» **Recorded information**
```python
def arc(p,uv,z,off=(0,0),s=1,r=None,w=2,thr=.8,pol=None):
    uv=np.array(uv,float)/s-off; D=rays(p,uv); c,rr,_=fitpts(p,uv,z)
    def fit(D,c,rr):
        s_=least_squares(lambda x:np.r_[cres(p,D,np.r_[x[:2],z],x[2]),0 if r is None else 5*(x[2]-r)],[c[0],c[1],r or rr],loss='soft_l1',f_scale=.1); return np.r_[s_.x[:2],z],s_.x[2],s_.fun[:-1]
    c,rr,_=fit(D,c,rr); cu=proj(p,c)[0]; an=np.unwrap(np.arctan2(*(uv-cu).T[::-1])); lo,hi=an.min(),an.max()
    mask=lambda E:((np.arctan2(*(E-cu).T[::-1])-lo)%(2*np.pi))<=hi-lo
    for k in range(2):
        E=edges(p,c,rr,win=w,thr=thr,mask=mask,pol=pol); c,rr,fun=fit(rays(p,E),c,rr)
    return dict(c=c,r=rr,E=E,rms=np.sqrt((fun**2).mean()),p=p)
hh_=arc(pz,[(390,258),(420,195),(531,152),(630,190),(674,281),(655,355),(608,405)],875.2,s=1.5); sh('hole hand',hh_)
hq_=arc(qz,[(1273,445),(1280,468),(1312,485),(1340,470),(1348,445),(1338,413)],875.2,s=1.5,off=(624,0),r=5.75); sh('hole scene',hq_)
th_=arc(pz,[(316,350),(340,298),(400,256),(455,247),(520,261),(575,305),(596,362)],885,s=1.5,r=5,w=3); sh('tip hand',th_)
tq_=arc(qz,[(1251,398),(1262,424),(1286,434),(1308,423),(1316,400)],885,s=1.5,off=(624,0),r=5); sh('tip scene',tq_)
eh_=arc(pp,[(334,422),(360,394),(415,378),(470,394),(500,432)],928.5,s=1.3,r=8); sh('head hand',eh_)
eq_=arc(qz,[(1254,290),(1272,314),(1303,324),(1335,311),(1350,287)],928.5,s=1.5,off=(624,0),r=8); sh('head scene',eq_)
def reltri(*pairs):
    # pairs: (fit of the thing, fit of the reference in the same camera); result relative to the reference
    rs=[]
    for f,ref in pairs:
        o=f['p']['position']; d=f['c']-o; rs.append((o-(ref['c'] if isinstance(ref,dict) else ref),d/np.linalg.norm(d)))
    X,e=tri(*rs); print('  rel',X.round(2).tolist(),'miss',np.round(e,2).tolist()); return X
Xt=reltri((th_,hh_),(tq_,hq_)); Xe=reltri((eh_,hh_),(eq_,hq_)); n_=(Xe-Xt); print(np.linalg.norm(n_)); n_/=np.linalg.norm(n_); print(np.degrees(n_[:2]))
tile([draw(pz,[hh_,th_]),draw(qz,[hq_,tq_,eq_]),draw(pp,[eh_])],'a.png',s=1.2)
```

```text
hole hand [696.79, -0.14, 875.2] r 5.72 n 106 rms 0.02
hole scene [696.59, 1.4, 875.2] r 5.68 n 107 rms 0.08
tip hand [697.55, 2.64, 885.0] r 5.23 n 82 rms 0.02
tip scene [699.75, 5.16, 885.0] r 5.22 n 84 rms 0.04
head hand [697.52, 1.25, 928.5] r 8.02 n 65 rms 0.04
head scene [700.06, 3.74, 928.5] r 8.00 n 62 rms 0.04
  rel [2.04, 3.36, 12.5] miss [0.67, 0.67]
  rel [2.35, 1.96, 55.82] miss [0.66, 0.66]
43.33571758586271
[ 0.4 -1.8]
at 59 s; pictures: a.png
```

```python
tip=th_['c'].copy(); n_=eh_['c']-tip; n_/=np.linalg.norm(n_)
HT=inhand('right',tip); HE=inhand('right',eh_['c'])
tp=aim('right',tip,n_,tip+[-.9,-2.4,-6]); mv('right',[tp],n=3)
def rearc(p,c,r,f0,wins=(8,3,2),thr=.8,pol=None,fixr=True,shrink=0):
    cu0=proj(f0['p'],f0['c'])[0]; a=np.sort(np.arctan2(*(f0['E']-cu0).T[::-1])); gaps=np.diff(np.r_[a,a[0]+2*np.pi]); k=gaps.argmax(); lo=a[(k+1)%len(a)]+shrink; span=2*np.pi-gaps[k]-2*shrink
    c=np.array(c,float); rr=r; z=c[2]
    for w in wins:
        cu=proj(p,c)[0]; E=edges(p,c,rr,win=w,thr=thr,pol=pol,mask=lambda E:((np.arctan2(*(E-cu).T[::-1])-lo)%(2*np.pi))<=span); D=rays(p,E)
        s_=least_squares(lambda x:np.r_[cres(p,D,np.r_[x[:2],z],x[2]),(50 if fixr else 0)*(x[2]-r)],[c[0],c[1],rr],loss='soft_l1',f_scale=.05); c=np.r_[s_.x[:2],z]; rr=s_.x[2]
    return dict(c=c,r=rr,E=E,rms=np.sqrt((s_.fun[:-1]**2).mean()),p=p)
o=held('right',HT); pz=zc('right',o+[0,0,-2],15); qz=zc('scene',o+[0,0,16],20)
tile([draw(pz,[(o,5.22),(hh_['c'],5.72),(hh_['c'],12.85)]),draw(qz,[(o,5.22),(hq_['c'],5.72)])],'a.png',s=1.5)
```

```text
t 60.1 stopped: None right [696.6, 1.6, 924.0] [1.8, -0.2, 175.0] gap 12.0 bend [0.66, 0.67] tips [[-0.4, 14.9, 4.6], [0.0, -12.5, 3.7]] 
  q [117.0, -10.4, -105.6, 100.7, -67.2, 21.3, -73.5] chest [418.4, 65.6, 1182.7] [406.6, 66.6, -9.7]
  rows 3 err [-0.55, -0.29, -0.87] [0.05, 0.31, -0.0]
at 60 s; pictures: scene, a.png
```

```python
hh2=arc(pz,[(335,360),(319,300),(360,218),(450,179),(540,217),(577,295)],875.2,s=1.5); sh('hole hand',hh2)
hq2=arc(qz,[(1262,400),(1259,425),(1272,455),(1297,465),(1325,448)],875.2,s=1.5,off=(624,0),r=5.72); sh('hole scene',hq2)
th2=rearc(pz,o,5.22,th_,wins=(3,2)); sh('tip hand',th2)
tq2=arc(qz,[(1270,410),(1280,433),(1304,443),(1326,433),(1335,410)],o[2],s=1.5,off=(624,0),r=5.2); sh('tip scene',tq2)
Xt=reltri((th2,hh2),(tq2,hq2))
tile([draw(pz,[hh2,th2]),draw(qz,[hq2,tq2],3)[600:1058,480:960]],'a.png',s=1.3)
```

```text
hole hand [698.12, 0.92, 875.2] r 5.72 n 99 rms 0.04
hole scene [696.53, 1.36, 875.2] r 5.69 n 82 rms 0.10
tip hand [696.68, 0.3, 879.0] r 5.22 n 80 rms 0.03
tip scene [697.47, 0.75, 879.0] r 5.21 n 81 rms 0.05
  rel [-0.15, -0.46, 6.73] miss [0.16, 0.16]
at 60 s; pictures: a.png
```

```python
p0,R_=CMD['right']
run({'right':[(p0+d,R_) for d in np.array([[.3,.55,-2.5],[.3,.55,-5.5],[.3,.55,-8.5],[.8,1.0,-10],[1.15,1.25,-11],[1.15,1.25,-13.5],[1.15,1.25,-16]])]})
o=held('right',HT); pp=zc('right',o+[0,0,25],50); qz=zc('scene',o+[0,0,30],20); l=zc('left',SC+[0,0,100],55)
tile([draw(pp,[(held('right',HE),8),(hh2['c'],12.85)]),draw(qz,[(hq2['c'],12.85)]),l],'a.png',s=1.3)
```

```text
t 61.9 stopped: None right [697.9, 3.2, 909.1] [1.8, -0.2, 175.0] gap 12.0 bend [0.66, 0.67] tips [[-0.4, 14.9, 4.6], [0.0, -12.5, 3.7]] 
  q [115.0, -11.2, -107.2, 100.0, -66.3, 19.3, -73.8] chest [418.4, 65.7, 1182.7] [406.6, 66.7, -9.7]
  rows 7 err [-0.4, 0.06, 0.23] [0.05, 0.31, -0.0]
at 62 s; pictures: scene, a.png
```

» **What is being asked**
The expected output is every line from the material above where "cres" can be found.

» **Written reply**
        s_=least_squares(lambda x:np.r_[cres(p,D,np.r_[x[:2],z],x[2]),0 if r is None else 5*(x[2]-r)],[c[0],c[1],r or rr],loss='soft_l1',f_scale=.1); return np.r_[s_.x[:2],z],s_.x[2],s_.fun[:-1]
        s_=least_squares(lambda x:np.r_[cres(p,D,np.r_[x[:2],z],x[2]),(50 if fixr else 0)*(x[2]-r)],[c[0],c[1],rr],loss='soft_l1',f_scale=.05); c=np.r_[s_.x[:2],z]; rr=s_.x[2]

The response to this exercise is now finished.